Dying Light 2 – recenzja (XSX). Taniec z zombie w Villedor

Gra dostępna na:
PC
PS4
PS5
XONE
XSX
Dying Light 2 Xbox Series X

Po wydarzeniach w Harran z pierwszego Dying Light można było wierzyć, że w jakiś sposób udało się zapanować nad sytuacją, nad wirusem. W pewnym sensie tak się stało. Oryginalny wariant okiełznano, ale pojawił się zupełnie nowy. To właśnie ten szczep rozprzestrzenił się po świecie i doprowadził do zagłady. Nie wszyscy przegrali, część nadal walczy, w tym ludzie z Villedor, które jest sercem Dying Light 2.

Kyle Crane poniósł klęskę

Protagonista pierwszej odsłony przeszedł prawdziwe piekło. Musiał mierzyć się z siłami, o których nie śnił w najgorszych koszmarach. Mimo to nie zatrzymał się, szedł dalej i dał z siebie absolutnie wszystko. Ciężko byłoby go obwinić za to, co stało się później. To czego dokonał w Harran, zasługuje na uznanie, ale mimo wielkich czynów nie zrealizował wyznaczonego celu. O ile wewnątrz miasta sytuacja została opanowana i wynaleziono antidotum, tak zmutowany wirus wydostał się i rozprzestrzenił po świecie.

Dying Light 2
Dying Light 1

Ludzkość nie była gotowa na taką katastrofę. Patrzą na ostatnie lata, chyba nigdy nie będziemy gotowi na tego typu zagrożenie. Nic więc dziwnego, że w świecie gry, nie udało się opanować zarazy. Ci, co ocaleli, muszą mierzyć się z wieloma niebezpieczeństwami. Brakuje surowców, a normalna wymiana lub ich zdobycie nie wchodzą w grę. Jeżeli dane miejsce nie daje sobie rady lokalnie, wtedy sięga po pomoc garstki, która ryzykuje, poruszając się między miastami lub osadami. Zwą ich Pielgrzymami.

Aiden Caldwell, wyrzutek

Chociaż dla świata są jedyną opcją komunikacji i transportu między aglomeracjami, to tak naprawdę nikt ich nie szanuje. Bycie członkiem “frakcji”, której wszyscy nienawidzą, choć tak bardzo jej potrzebują, musi być dobijające. Nic więc dziwnego, że osoby, które nazywają się Pielgrzymami, nie żyją zbyt długo. To wyrzutki, które nie mogą znaleźć swojego miejsca, więc najczęściej są odpowiednikiem kurierów. Dostarczają dane rzeczy z osady do osady, ryzykując przy tym swoim życiem.

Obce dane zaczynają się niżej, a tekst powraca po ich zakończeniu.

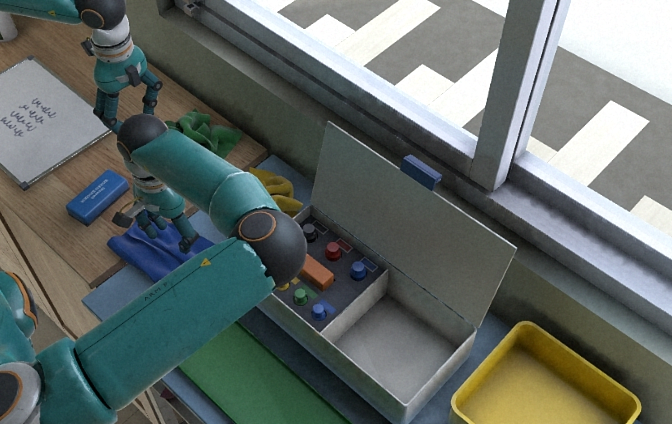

Aiden, protagonista Dying Light 2, nieco odbiega od tego schematu. Oczywiście, w pełni poczuł, jak “miło” jest być tym, który zajmuje się tym specyficznym fachem, ale przynajmniej ma jakiś cel w życiu. Przy czym, udało mu się przeżyć już cztery lata, a to już imponujący wynik. Nasz bohater stara się odszukać zaginioną siostrę. Wszelkie poszlaki wiodą do miasta Villedor, jednej z nielicznych dużych osad ludzi, gdzie w jakimś stopniu oni “żyją normalnie”. Po dotarciu na miejsce szybko się jednak okazuje, że poszukiwania nie będą takie proste.

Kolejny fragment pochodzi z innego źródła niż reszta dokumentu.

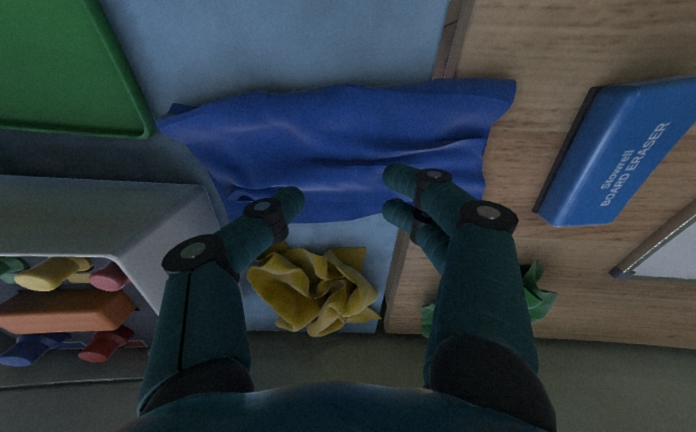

20 lat po wydarzeniach z Dying Light

Pogrążony w chaosie świat stara się wstać z kolan. Jeszcze bardzo daleka droga przed nim, ale nadzieja jeszcze nie umarła. Ludzie nie chcą się poddać, chociaż mają różne pomysły na to, jak powinna wyglądać przyszłość. Dobitnie to widać w Villedor. To właśnie tam kilka frakcji posiada własną wizję i żadna nie planuje pójść na kompromis. Mamy więc Ocalałych, Strażników i Renegatów. Oprócz nich są jeszcze Nocni biegacze, Pielgrzymi oraz Padlinożercy. Największe jednak są pierwsze trzy grupy i to między nimi dochodzi do starć.

Dying Light 2 Xbox

W zależności od naszych decyzji będziemy, którejś z nich pomagać, a innym szkodzić. Nie jest jednak tak, że jedni są tylko dobrzy, a drudzy w pełni źli. Mamy tutaj wiele odcieni szarości i aby poznać je w pełni trzeba będzie przejść grę więcej niż raz. Oczywiście, nie trzeba tego robić, jeżeli od razu poczujecie, że plany i poglądy jednej ze stron Wam odpowiadają. Mimo wszystko, pewne wydarzenia i postaci najlepiej zobaczyć z różnych perspektyw. Pytanie, czy warto to zrobić? Moim zdaniem tak. Nie wszystkie wybory będą miały ogromny wpływ na wydarzenia, ale część z nich mocno zmieni układ sił.

Nie wszystko od razu

Dying Light 2 trochę wolno się rozkręca i odkrywa swój potencjał po dotarciu do drugiego obszaru miasta. Wtedy otwierają się przed nami różne możliwości, aktywności, system szybkiej podróży i wiele więcej. Poczułem to przechodząc dwójkę ponownie. To nie jest tak, że ten pierwszy etap jest jakiś zły, tylko to trochę jak jazda na rowerze z dodatkowymi kółkami. Kiedy jednak zaczniemy zabawę bez nich, nagle wszystko staje się lepsze. Otrzymujemy paralotnię, bardziej zróżnicowane otoczenie, poznajemy najciekawsze postaci i wątki. Jeżeli więc poczujecie, że czegoś brakuje to, nie zrażajcie się. Dobre rzeczy są przed Wami.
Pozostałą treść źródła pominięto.